Traditions are a lot more important than most people realize. We communicate our culture and ethnic traditions from one generation to another with our rituals and customs, no matter how bizarre they may seem, like Groundhog Day.
Ceremonies make us feel a part of a much larger community. In the colonial commonwealth of Pennsylvania, a brand new all-American tradition began around 1850 that endures to this day.
Groundhog History
Every year on Candlemas day, February 2nd, the Punxsutawney locals go out and consult their official groundhog to learn their chances for an early spring. Nobody has ever taken it the least bit seriously, but it’s a great excuse for a town festival in the middle of a cold and dreary winter.
Our early pioneers along the western frontier were too busy chasing off bears to ever dream there would be such a thing as animal rights groups.
PETA
Those Americans that think PETA stands for People Eating Tasty Animals don’t generally pay much attention to what the animal rights group has to say. Our nation was built by hunters and fishermen blazing their way across the wilderness.
To their modern descendants, there’s lot’s of room for all God’s creatures, right next to the mashed potatoes. That doesn’t mean the liberal wackos don’t have a good idea once in a while.
Traditions
While traditions are important, they don’t need to remain rigidly the same year after year. All traditions mutate and change with the times. As one psychologist writes, “while we hold old traditions dear, it can be dangerous and downright dogmatic to eschew new ways of looking at things in the name of grasping after traditions that have become outlived.” Do we really need to annually abuse an actual living groundhog? Or can we satisfy our pagan rituals with a robot rodent as a more humane replacement? In this case, the tree huggers may have a point.

In the earliest days of this particular tradition, long before it was officially recognized, German immigrant settlers were buried in snow and longing for warmer weather around about the time Candlemas came around.
Since that was when they got their candles blessed in hopes their supply would make it through the winter, they were anxious to estimate just how long that might be. Back in the old country, they were intimate with the habits of the animals and kept an eye on the badgers. Here in America, they settled for it’s cousin, the groundhog.
Lucky Groundhog
These settlers were well aware that after hibernating all winter, about then a male would poke his nose up out of his burrow and sniff if any of his female friends were awake yet. If so, he’d crawl on out and have a little bit of forage in hopes of getting lucky.

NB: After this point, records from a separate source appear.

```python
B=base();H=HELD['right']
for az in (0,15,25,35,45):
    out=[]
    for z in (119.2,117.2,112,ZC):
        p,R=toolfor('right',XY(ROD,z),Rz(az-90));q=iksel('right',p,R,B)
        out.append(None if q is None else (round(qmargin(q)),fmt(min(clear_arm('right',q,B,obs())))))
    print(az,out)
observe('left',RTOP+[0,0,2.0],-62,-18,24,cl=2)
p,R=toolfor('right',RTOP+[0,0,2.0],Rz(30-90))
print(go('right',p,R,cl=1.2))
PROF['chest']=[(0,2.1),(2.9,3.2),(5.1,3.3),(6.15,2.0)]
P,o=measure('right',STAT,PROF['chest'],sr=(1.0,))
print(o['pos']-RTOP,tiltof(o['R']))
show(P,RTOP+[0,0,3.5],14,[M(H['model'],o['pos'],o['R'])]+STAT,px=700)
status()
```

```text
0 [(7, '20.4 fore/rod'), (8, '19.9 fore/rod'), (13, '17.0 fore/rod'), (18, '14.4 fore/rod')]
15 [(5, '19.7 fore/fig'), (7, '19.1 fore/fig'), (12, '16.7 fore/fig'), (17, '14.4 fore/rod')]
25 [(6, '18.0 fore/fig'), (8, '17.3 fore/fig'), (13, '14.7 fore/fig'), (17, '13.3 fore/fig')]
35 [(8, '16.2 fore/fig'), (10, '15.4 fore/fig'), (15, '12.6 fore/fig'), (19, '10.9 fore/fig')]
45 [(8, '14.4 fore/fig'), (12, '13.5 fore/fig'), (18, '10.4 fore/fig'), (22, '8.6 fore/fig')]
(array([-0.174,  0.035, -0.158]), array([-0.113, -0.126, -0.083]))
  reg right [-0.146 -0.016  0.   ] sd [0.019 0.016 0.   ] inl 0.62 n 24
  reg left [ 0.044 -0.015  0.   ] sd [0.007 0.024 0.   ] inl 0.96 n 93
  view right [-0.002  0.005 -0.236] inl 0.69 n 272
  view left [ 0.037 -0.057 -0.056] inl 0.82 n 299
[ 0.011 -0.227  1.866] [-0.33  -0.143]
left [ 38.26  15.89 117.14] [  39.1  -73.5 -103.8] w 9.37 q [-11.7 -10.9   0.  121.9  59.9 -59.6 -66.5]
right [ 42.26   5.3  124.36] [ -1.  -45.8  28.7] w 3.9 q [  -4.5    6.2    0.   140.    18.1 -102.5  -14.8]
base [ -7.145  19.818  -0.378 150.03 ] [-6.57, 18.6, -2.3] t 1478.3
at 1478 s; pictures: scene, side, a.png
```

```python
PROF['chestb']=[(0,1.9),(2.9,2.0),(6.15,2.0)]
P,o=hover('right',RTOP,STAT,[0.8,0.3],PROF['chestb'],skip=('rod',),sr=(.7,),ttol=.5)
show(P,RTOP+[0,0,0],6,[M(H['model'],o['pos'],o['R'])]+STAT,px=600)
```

If there weren’t any girls around, he would go back to bed until the middle of March. Since there wasn’t a lot to do but loaf after the service at church, a few of the guys would grab a skin of something to keep away the cold and head up to check out the burrow on Gobbler’s Knob. Pretty soon, they realized if they went up there before church, they could tell the whole town what they saw.
Age of technology
Now we have the internet and don’t need to badger any of the local wildlife just to get a weather forecast but that doesn’t stop about 25,000 people a year from heading to that hill in the middle of the night.
Once they get there, since everybody knows the groundhog lives in a climate controlled condo at the library anyway, why wouldn’t a robot varmint work just as well. Heck, it could even be better, vocalizing the seasons forecast with the accuracy of artificial intelligence. Who can tell the difference when standing behind 10,000 other people 100 feet away?

The real Punxsutawney Phil can still be the star of the show, right from the comfort of his burrow in the library without having to suffer the indignity of being dragged to a cold hill in the middle of the night and held up in front of a bunch of bright lights and confusion.
One of his cousins, Charlotte, up in Staten Island, did her act under the stage name “Chuck,” Until she was murdered by former New York Mayor Bill de Blasio in 2014. In front of a crowd of horrified onlookers, he dropped her nearly 6 feet during a photo op. She died a week later from internal injuries.
PETA People
The PETA people aren’t happy that Phil and his wife Phyllis are being held hostage in a library when they should be free to dig, burrow and forage but there is a great opportunity for compromise. Let Phil keep his superstar status and high-end climate controlled lifestyle while the robot stand-in stunt double deals with the crowds of screaming fans.
Every year, visitPA provides a live stream of the event.